シャープのネイチャーテクノロジーを活用した取り組みは15周年を迎えており、今までも蛾の目の形状を応用したフェイスシールドや、鳥の翼の平面形を応用したエアコンの室外機プロペラファンなど、さまざまな生き物の特性を製品開発に活かしてきた。
そうしたネイチャーテクノロジーの最新テクノロジーとして展示されたのが「はねやすめ」だ。これは、メンフクロウの柔軟で大きい翼でゆっくりと羽ばたく動きの仕組みを活かすほか、羽根の平面形状やしなり、間欠的はばたきについても製品開発に取り入れ、通常の回転ファンとは異なるエコで心地よい送風を実現したプロダクトである。

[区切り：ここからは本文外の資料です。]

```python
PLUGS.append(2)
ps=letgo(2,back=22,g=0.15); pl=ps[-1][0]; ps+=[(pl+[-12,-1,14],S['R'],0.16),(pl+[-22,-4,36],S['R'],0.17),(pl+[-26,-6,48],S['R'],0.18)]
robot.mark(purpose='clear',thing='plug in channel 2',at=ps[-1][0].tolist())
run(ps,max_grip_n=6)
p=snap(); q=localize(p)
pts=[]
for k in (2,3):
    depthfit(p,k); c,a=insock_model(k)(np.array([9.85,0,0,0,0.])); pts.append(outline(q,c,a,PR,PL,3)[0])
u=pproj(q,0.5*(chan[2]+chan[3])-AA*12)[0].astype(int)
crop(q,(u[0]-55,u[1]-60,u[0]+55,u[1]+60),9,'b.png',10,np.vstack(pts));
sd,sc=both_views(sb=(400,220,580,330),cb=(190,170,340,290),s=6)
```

主に扇風機などで作り出される風は高周波数の風を調節しており、人工的な風であるためずっと当たっていると疲れやすいが、はねやすめの風は、自然の風が再現されており心地よい送風を実現。検証では、はねやすめの風を浴びるとストレスを低減する傾向があることも確認されたという。
また、今までは生き物の特性を活かすのみであったが、今回は特性も活かしつつ、形もフクロウに寄せて制作。フクロウの顔タイプや色味などさまざまなラインナップも用意しており、癒しを提供したいとのことだ。製品化も行い、2024年度に発売する予定としている。
備蓄生理用品のフェムテックソリューション
同社は他にも、フェムテックソリューションの展示も行った。
生理用品の使用推奨期限は3年とされており、防災備蓄用の生理用品が廃棄されることがあるという。そうした課題を解決するため、開発されたのが同ソリューションだ。

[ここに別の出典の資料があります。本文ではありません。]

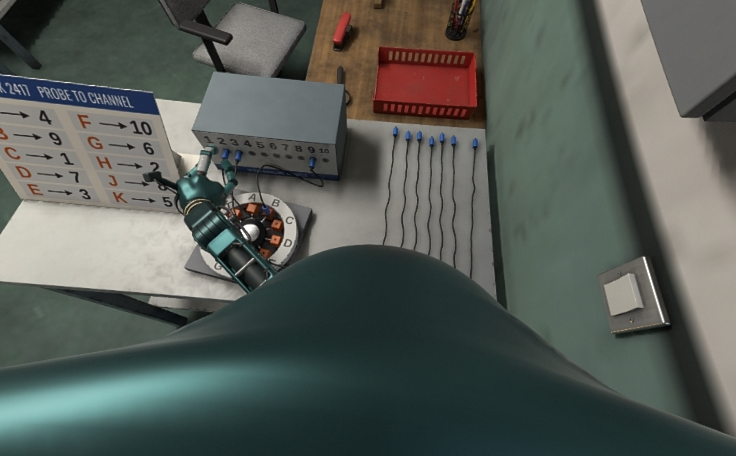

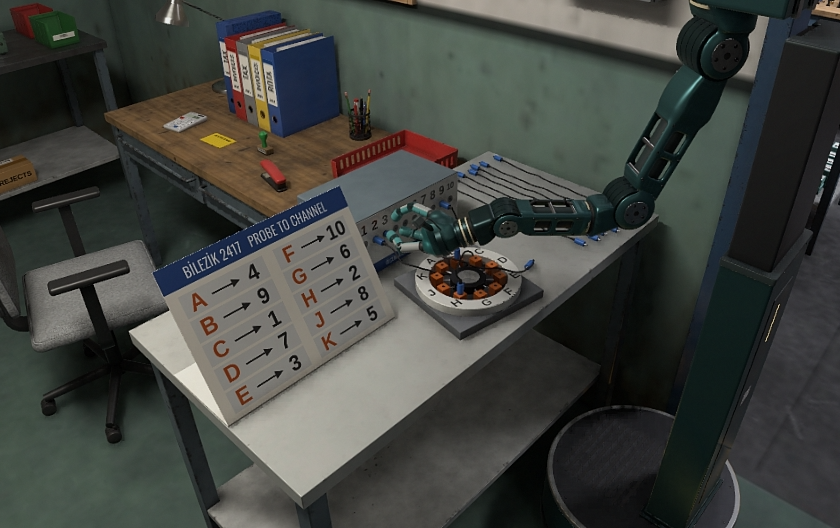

使用期限が近い防災備蓄用の生理用品を公共施設や学校のトイレで無料配布することで備蓄の再活用を図るとともに、女性が生理用品を取得しやすい環境を作ることを目的としている。
仕組みとしては、扉センサーに手をかざすと扉が下がり1番上からナプキンを取り出し、扉が閉まるといったもの。1枚取り出すとストックがすぐに下がり、3分間ほど取り出しを制限することで大量にナプキンを持ち去る行為を防止しているという。
では、1枚1枚でてくる仕組みを作れば良いのでは?とも考えられるが、ナプキンは形や大きさが数多くあることから、どのようなナプキンでも補充できるように上下に扉が動くシステムを開発したとブース担当者は語っていた。

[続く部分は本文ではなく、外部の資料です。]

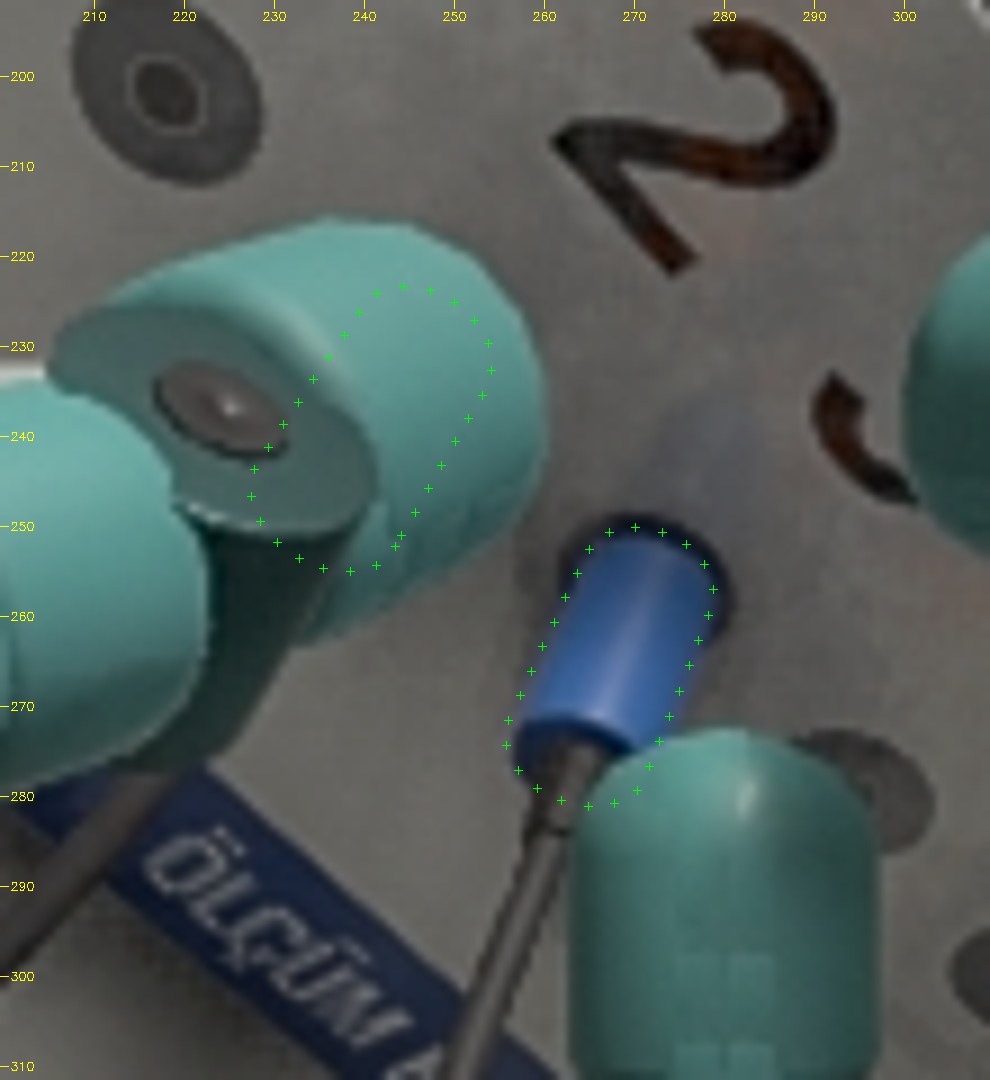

また、IoTを活用した在庫管理システムと連動させることで、運営者に対して補充のタイミングや異常利用などを検知して通知するほか、各施設での利用状況と備蓄品の全体の在庫を把握することも可能だという。
実際に静岡県浜松市の学校などで実証実験がスタートしており、「これを機に女性にも男性にもこうしたソリューションがあることを認知してもらうと共に、今まで言えなかった女性のリアルな困りごとも言い出しやすい環境を構築していきたい」と語っていた。